Hey Rain….have you ever ridden on an elevator or escalator before?

 

Utterly irrelevant....we're talking about climbing. Such analogies only obscure the issue....and you can make a million similar ones. And yes, I've even taken an airplane rather than crawling naked over broken glass to the east coast.

 

 

Nonsense…they believed that one should ascend…that is, climb from the bottom up….not rappel down and set your anchors.

 

Are you speaking for the entire climbing community on this one?

 

It certainly was the general trend, and I was part of it....you definitely weren't and perhaps weren't even born yet.

 

It could have been done much safer and easier that way, even if drilled by hand…but it was a choice. Isn’t that what climbing is all about?

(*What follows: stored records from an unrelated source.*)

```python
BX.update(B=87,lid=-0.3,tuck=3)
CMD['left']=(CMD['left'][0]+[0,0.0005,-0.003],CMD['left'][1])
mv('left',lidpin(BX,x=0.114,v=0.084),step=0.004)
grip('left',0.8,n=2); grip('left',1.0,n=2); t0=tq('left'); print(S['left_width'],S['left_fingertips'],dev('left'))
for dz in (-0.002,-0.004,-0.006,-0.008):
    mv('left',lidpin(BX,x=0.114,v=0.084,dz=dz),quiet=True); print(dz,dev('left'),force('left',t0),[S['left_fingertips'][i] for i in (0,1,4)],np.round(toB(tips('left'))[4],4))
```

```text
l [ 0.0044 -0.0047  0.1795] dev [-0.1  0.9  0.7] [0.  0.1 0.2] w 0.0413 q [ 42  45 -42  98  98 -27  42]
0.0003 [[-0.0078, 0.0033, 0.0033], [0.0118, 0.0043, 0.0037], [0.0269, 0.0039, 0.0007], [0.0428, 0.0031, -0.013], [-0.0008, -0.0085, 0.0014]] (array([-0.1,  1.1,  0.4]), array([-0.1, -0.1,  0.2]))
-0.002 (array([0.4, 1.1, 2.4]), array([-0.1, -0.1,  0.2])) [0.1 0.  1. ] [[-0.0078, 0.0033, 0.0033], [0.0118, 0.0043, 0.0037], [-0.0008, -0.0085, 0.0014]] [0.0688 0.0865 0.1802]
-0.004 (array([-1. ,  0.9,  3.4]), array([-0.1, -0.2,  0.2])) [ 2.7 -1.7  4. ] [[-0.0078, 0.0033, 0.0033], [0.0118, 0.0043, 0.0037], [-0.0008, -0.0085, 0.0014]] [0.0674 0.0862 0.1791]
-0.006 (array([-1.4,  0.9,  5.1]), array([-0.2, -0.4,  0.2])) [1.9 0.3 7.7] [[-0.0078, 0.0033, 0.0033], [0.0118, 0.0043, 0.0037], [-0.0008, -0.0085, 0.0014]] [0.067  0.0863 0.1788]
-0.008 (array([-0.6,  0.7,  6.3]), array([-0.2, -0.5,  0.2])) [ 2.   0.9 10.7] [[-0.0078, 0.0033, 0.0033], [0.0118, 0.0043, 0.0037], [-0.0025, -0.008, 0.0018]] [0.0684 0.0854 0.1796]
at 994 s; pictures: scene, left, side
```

What was done “much safer and easier that way”? Are you saying if drilled by hand it would be safer? Not sure what you are saying?

 

The point I'm making is that those who believed in the ground-up ascent ethic could have often made their lives a lot safer and easier if they had chosen to adopt a top-down ethic. They could have rappeled down, as is the norm today. That was always an option on suitable crags. Instead, most chose to place their bolts, often few and far between, on lead, where there was a stance, or perhaps a flake where they could temporarily protect themselves with a hook while they drilled. The climbs tended to follow more natural lines, rather some vertical line of artificial anchors placed in a row to create a "route". They believed in ascent, recognizing that any boob could establish a "route" or a line of bolts from the top down...history has proved this to be true, untold thousands of times in the last couple of decades.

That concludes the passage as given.